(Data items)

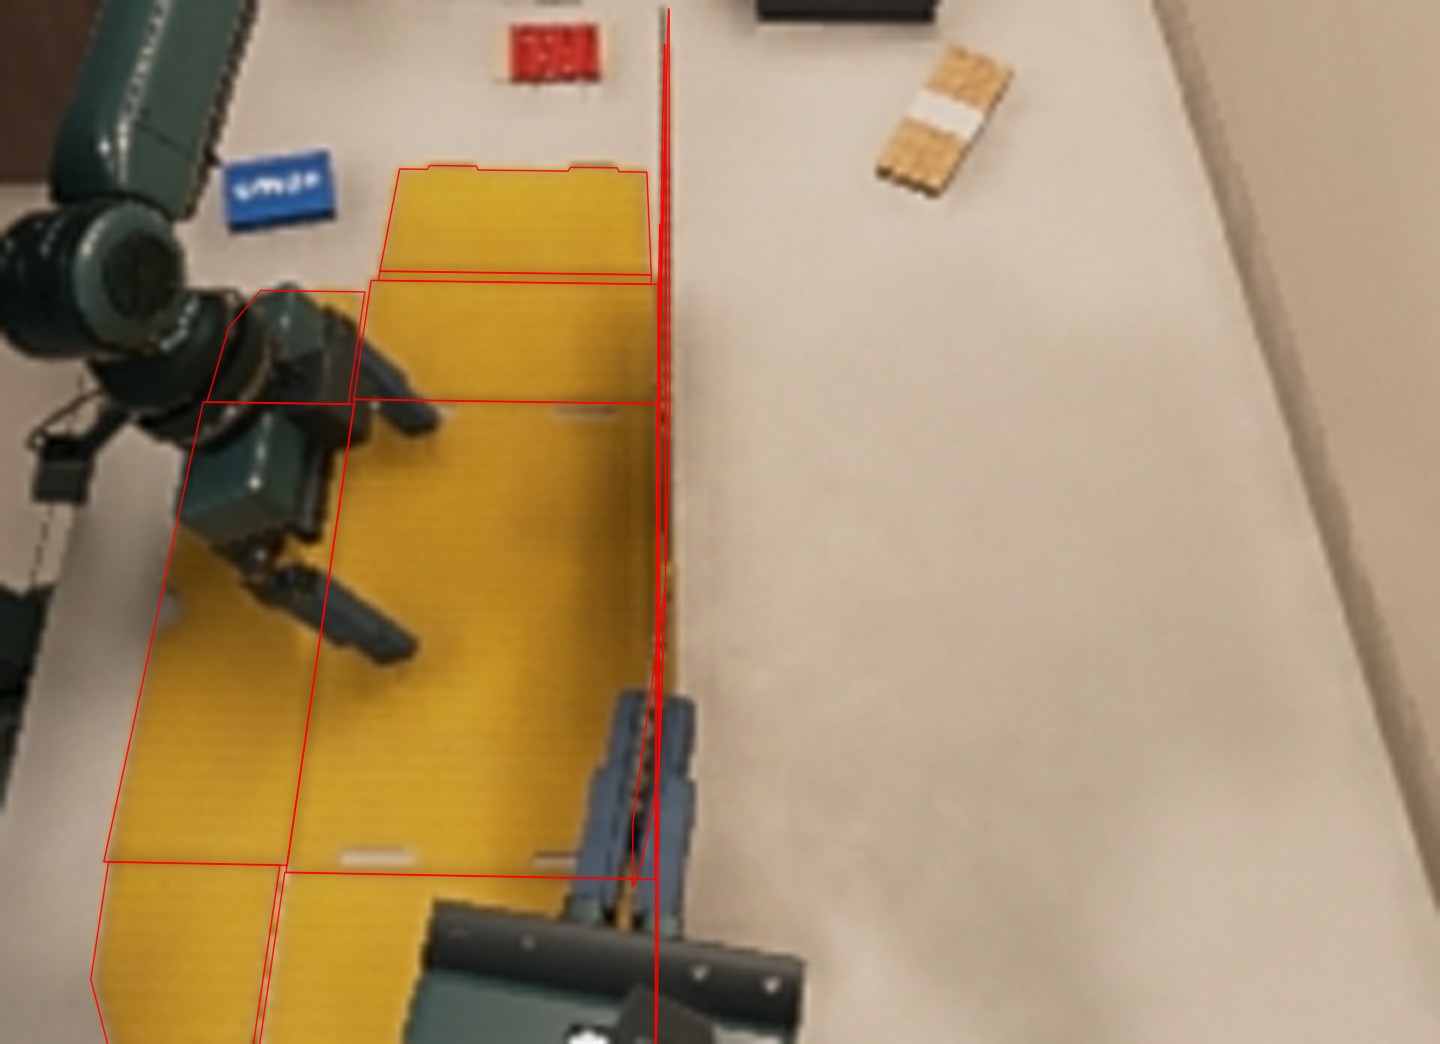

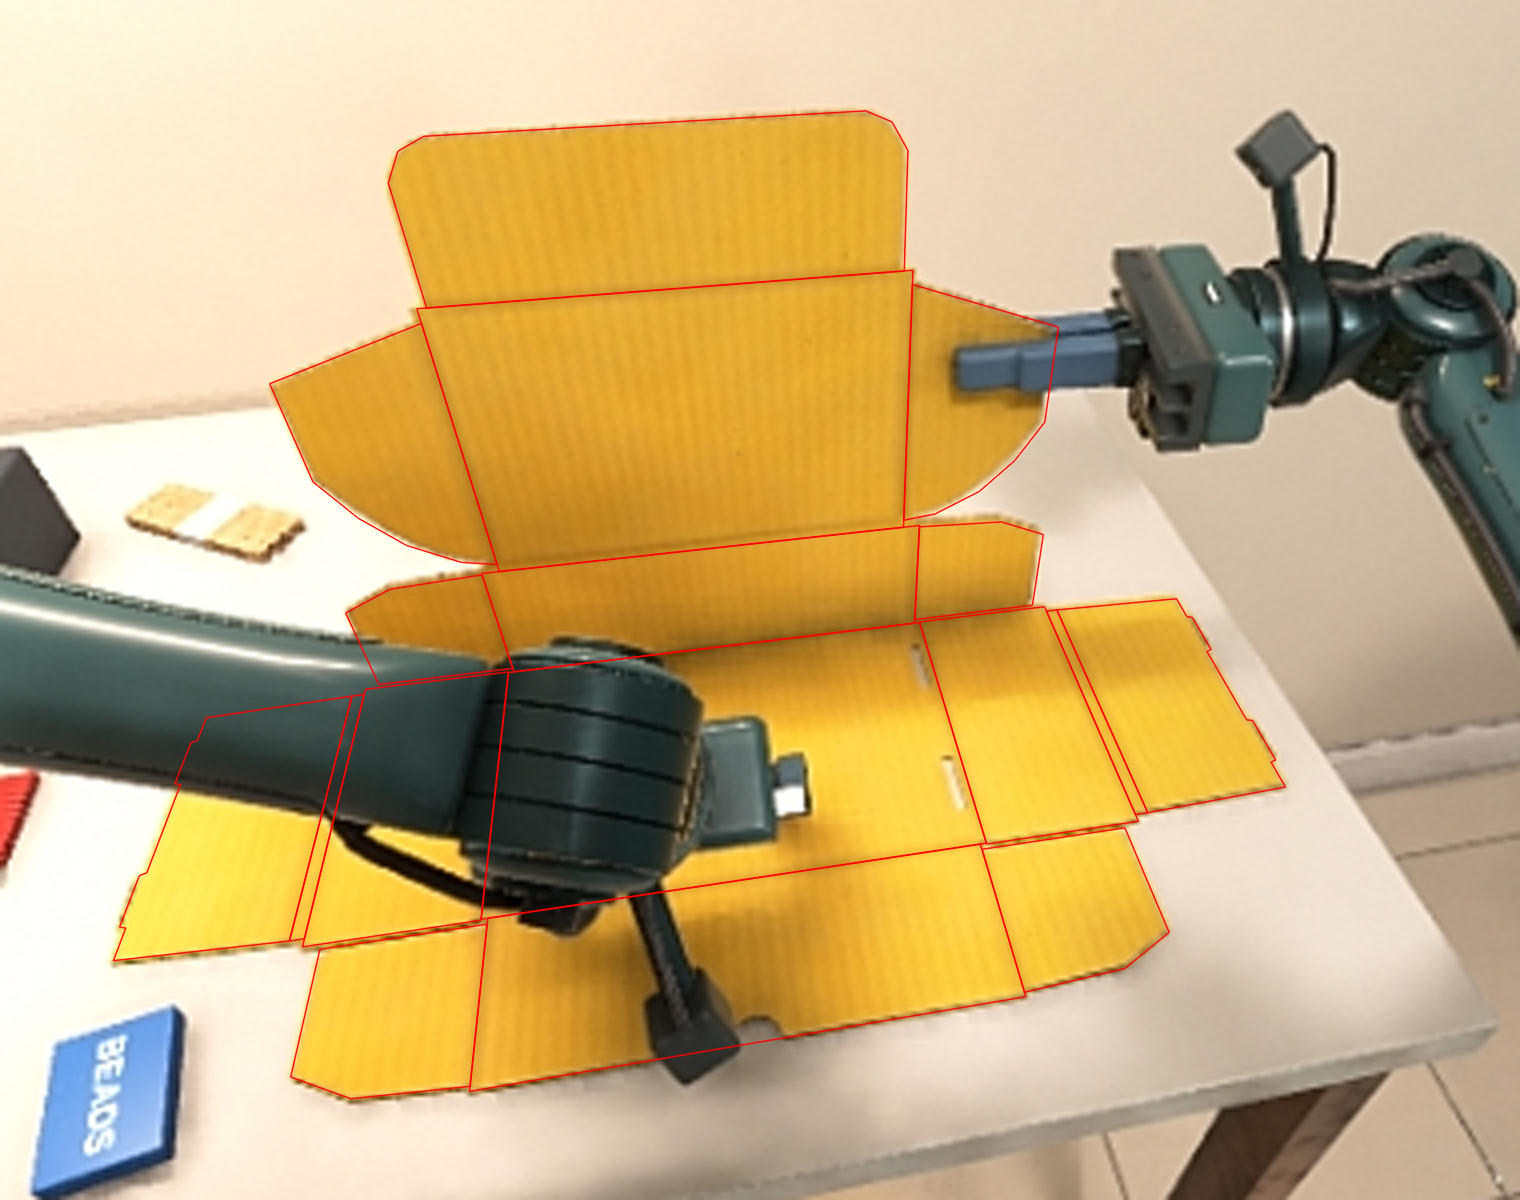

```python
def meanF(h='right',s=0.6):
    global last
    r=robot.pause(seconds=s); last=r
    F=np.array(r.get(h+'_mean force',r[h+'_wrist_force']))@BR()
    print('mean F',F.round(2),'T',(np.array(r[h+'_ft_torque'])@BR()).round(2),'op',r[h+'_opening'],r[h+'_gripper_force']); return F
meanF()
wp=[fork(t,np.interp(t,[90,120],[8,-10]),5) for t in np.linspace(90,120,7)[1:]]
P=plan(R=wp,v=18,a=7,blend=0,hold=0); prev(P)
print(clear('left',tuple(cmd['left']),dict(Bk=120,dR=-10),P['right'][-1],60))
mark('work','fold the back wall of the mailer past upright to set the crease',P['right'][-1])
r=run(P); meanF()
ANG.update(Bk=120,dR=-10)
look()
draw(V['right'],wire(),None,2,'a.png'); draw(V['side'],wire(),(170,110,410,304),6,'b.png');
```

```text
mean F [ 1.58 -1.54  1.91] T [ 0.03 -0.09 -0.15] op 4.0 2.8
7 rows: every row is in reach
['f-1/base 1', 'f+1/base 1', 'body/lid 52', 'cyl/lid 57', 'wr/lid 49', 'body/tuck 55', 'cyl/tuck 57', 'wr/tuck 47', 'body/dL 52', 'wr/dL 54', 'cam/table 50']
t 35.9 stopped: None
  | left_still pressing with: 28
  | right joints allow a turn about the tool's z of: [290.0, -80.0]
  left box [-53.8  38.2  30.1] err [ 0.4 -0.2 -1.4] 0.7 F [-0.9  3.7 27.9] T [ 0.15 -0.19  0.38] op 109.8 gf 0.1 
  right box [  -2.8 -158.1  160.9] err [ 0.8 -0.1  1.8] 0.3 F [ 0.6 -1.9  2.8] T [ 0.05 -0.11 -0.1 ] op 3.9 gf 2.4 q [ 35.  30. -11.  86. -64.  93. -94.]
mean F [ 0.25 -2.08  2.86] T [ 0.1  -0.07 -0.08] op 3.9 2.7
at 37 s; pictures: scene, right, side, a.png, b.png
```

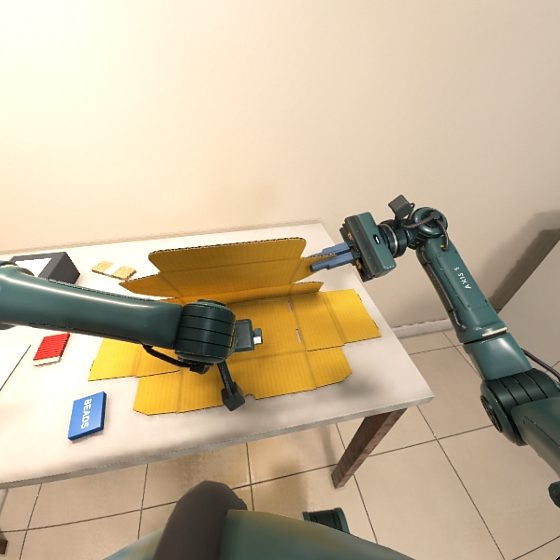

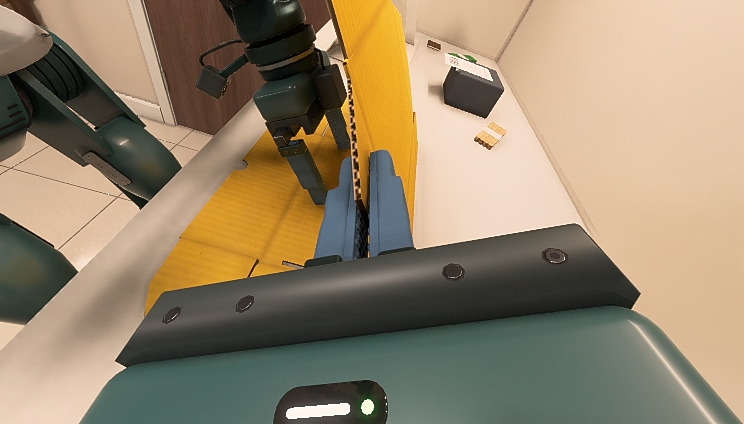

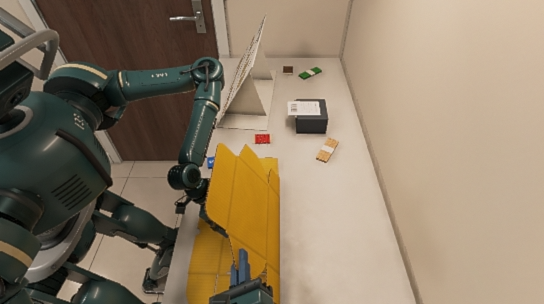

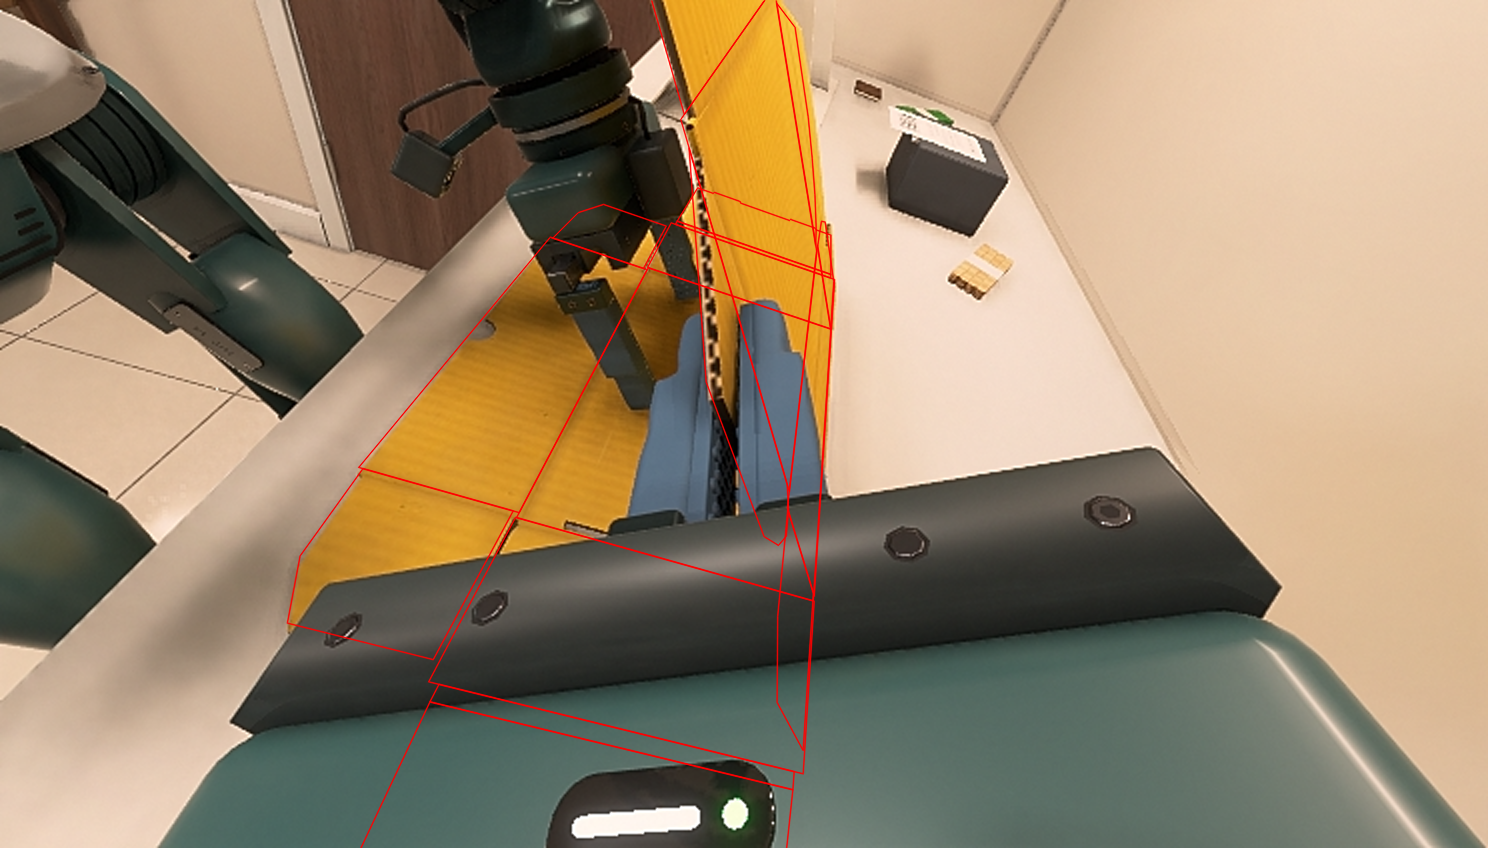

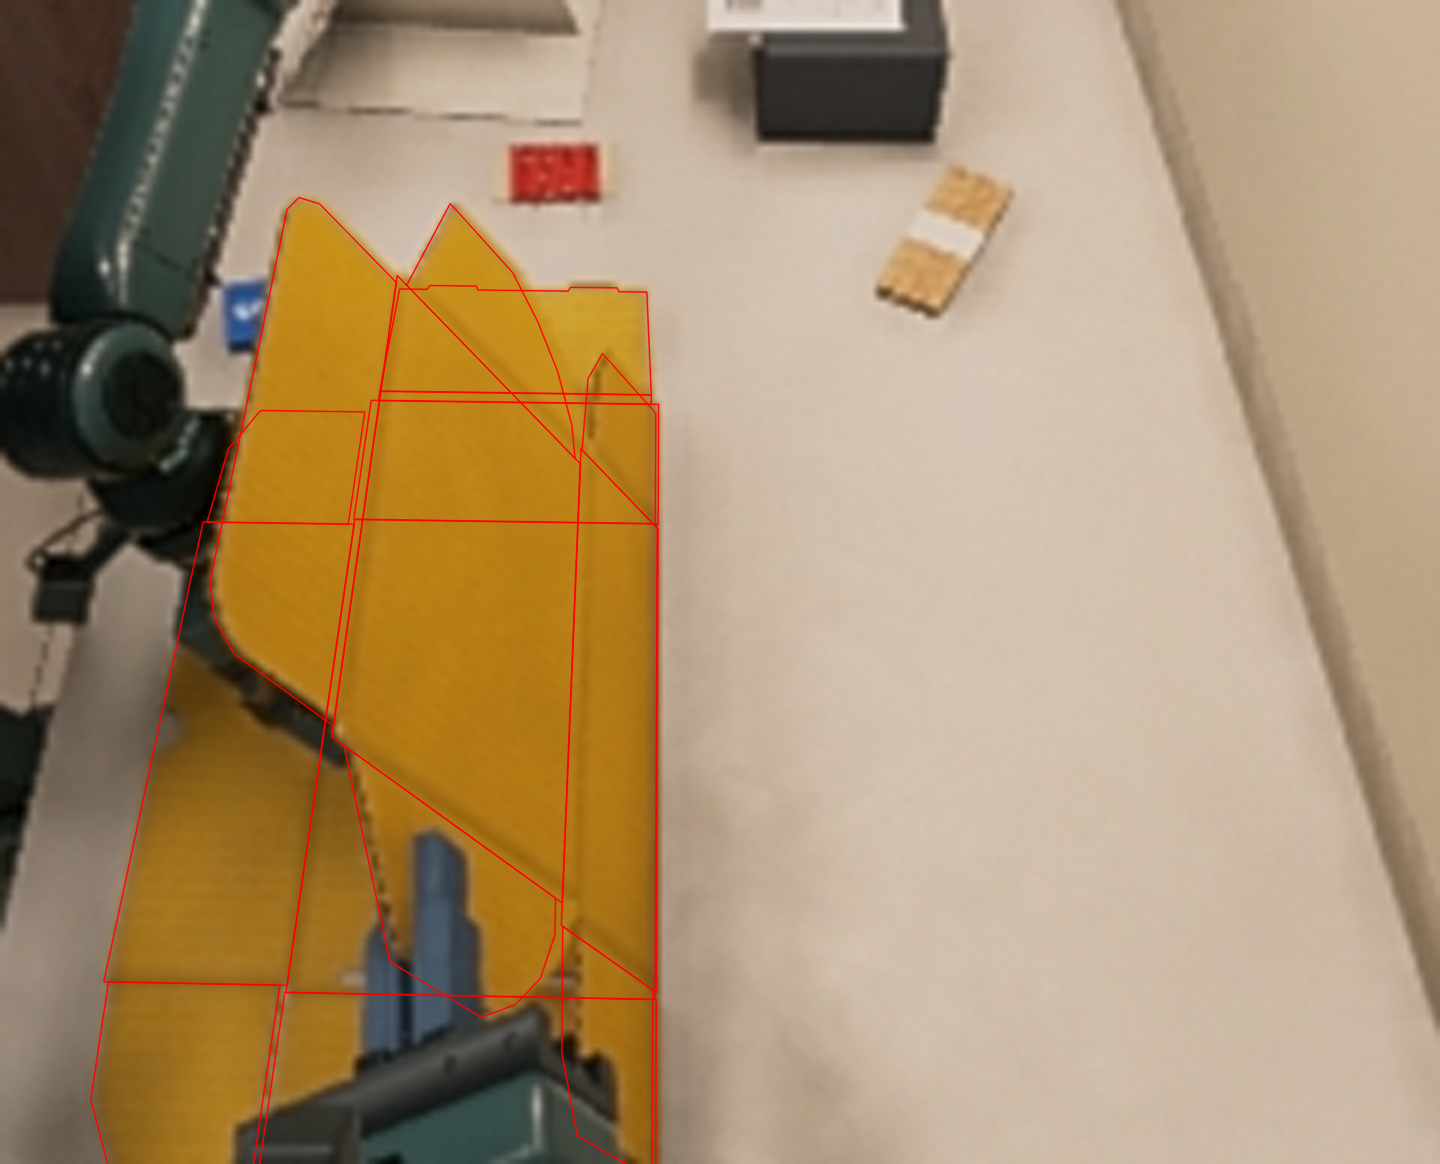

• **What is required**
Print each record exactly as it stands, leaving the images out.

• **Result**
```python
def meanF(h='right',s=0.6):
    global last
    r=robot.pause(seconds=s); last=r
    F=np.array(r.get(h+'_mean force',r[h+'_wrist_force']))@BR()
    print('mean F',F.round(2),'T',(np.array(r[h+'_ft_torque'])@BR()).round(2),'op',r[h+'_opening'],r[h+'_gripper_force']); return F
meanF()
wp=[fork(t,np.interp(t,[90,120],[8,-10]),5) for t in np.linspace(90,120,7)[1:]]
P=plan(R=wp,v=18,a=7,blend=0,hold=0); prev(P)
print(clear('left',tuple(cmd['left']),dict(Bk=120,dR=-10),P['right'][-1],60))
mark('work','fold the back wall of the mailer past upright to set the crease',P['right'][-1])
r=run(P); meanF()
ANG.update(Bk=120,dR=-10)
look()
draw(V['right'],wire(),None,2,'a.png'); draw(V['side'],wire(),(170,110,410,304),6,'b.png');
```

```text
mean F [ 1.58 -1.54  1.91] T [ 0.03 -0.09 -0.15] op 4.0 2.8
7 rows: every row is in reach
['f-1/base 1', 'f+1/base 1', 'body/lid 52', 'cyl/lid 57', 'wr/lid 49', 'body/tuck 55', 'cyl/tuck 57', 'wr/tuck 47', 'body/dL 52', 'wr/dL 54', 'cam/table 50']
t 35.9 stopped: None
  | left_still pressing with: 28
  | right joints allow a turn about the tool's z of: [290.0, -80.0]
  left box [-53.8  38.2  30.1] err [ 0.4 -0.2 -1.4] 0.7 F [-0.9  3.7 27.9] T [ 0.15 -0.19  0.38] op 109.8 gf 0.1 
  right box [  -2.8 -158.1  160.9] err [ 0.8 -0.1  1.8] 0.3 F [ 0.6 -1.9  2.8] T [ 0.05 -0.11 -0.1 ] op 3.9 gf 2.4 q [ 35.  30. -11.  86. -64.  93. -94.]
mean F [ 0.25 -2.08  2.86] T [ 0.1  -0.07 -0.08] op 3.9 2.7
at 37 s; pictures: scene, right, side, a.png, b.png
```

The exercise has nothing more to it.